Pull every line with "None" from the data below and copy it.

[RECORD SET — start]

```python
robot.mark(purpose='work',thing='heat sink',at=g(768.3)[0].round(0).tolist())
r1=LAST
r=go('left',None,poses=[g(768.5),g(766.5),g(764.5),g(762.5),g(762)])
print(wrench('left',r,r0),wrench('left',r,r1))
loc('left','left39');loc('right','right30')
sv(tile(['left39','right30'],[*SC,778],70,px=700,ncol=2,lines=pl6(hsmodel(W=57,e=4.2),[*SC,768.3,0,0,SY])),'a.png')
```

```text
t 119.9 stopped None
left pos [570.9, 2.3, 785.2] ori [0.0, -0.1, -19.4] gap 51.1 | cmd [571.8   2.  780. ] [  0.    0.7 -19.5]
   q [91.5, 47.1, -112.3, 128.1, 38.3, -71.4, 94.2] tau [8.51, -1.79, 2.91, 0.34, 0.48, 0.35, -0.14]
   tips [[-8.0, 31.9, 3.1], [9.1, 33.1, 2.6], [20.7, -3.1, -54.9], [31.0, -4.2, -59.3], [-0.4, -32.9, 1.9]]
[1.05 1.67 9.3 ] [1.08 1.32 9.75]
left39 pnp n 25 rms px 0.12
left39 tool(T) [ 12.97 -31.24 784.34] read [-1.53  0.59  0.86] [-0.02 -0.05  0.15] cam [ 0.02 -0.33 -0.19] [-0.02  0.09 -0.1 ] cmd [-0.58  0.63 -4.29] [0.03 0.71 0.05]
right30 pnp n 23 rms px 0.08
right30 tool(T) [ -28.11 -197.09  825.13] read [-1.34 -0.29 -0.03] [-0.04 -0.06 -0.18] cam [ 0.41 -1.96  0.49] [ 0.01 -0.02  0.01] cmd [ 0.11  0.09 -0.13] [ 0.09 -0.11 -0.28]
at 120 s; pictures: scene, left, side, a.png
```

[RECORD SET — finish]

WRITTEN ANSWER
r=go('left',None,poses=[g(768.5),g(766.5),g(764.5),g(762.5),g(762)])
t 119.9 stopped None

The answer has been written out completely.